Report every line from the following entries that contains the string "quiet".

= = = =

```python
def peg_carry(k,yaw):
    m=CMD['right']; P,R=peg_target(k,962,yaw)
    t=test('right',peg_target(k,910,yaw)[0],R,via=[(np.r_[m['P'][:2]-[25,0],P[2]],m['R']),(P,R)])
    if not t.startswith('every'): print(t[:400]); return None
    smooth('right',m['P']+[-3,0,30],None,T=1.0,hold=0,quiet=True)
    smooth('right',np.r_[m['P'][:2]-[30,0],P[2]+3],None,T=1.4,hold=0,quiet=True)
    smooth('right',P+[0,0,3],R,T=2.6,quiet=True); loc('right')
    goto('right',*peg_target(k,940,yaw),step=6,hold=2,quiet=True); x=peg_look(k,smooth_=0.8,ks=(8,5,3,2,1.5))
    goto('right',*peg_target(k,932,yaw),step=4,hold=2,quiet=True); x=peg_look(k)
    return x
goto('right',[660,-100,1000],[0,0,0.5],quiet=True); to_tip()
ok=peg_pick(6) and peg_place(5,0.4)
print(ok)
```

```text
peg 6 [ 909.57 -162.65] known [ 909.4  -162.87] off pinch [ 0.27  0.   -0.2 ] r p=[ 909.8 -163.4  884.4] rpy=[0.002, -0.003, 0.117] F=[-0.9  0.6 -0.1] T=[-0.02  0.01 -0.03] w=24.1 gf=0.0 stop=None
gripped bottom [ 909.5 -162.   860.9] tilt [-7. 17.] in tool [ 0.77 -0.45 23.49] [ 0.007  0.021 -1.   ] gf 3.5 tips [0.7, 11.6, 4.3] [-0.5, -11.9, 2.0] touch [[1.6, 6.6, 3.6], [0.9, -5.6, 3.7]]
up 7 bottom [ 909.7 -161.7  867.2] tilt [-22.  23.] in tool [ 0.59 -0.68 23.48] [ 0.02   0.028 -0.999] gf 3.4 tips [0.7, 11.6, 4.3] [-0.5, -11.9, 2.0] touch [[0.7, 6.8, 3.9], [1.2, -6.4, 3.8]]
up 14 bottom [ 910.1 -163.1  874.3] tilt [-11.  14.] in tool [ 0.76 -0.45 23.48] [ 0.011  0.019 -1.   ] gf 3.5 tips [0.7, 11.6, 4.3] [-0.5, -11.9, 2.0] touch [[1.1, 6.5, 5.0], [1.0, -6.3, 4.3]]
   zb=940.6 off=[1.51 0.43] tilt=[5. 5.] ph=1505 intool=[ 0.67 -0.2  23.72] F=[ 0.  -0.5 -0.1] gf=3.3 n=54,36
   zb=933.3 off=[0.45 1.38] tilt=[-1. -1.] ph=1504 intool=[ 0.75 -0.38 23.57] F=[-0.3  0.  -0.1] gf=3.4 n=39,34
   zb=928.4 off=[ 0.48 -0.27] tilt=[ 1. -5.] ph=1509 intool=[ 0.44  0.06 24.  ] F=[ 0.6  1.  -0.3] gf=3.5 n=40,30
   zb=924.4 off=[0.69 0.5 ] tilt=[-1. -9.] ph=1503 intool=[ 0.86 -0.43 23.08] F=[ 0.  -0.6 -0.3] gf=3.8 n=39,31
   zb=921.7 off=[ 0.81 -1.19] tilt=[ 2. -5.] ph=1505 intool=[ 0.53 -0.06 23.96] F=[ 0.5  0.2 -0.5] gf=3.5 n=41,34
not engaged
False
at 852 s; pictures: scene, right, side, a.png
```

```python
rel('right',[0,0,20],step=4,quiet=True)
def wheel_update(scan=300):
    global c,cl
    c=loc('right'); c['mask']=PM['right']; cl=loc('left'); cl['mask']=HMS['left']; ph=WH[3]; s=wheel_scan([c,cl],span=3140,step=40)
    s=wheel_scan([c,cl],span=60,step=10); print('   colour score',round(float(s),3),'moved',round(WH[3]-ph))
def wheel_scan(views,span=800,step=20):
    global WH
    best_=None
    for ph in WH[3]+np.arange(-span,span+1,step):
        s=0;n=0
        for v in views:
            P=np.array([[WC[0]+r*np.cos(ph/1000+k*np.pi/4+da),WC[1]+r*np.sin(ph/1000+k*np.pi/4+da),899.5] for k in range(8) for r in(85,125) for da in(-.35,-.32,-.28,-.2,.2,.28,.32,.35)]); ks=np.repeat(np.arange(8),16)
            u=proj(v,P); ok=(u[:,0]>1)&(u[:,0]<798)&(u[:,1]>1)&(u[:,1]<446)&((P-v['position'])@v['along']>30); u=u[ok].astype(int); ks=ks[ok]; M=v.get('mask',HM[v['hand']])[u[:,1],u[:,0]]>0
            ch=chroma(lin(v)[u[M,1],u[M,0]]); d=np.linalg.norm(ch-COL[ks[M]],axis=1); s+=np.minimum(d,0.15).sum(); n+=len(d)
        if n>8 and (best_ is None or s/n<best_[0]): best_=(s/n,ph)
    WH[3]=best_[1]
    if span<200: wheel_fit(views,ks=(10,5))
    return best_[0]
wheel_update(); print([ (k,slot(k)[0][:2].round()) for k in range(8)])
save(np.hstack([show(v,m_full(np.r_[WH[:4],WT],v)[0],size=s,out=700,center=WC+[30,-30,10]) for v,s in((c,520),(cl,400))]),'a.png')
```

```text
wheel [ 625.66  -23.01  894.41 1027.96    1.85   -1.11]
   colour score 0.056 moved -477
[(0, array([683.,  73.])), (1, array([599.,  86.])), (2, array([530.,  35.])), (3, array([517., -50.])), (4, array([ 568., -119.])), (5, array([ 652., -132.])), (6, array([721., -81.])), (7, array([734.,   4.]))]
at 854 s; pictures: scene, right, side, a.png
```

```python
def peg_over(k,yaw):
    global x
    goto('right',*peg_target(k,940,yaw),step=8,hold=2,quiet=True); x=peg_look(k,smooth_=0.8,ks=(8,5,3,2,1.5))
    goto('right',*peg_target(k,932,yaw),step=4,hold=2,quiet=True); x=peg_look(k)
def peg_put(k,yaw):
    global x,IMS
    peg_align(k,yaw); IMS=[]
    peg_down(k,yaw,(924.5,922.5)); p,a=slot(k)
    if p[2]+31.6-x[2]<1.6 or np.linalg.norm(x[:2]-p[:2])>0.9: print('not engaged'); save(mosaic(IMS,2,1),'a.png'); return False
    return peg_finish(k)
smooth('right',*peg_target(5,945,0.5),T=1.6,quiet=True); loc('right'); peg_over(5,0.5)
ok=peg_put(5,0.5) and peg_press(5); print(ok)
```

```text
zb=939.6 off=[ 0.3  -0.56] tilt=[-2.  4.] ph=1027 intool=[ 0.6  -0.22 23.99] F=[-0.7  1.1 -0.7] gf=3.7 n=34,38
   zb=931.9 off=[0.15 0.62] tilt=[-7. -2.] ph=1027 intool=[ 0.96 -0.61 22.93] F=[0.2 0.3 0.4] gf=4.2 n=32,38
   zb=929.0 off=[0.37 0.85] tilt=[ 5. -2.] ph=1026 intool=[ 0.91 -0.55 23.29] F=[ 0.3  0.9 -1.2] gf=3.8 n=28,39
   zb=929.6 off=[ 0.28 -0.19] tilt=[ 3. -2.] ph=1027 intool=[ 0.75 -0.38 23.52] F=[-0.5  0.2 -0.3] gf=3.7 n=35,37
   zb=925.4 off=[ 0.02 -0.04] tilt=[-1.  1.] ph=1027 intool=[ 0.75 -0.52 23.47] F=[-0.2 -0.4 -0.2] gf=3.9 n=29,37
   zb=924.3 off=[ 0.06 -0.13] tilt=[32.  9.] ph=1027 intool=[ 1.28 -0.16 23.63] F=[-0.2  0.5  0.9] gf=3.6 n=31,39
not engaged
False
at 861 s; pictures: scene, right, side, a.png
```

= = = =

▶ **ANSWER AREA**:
    smooth('right',m['P']+[-3,0,30],None,T=1.0,hold=0,quiet=True)
    smooth('right',np.r_[m['P'][:2]-[30,0],P[2]+3],None,T=1.4,hold=0,quiet=True)
    smooth('right',P+[0,0,3],R,T=2.6,quiet=True); loc('right')
    goto('right',*peg_target(k,940,yaw),step=6,hold=2,quiet=True); x=peg_look(k,smooth_=0.8,ks=(8,5,3,2,1.5))
    goto('right',*peg_target(k,932,yaw),step=4,hold=2,quiet=True); x=peg_look(k)
goto('right',[660,-100,1000],[0,0,0.5],quiet=True); to_tip()
rel('right',[0,0,20],step=4,quiet=True)
    goto('right',*peg_target(k,940,yaw),step=8,hold=2,quiet=True); x=peg_look(k,smooth_=0.8,ks=(8,5,3,2,1.5))
    goto('right',*peg_target(k,932,yaw),step=4,hold=2,quiet=True); x=peg_look(k)
smooth('right',*peg_target(5,945,0.5),T=1.6,quiet=True); loc('right'); peg_over(5,0.5)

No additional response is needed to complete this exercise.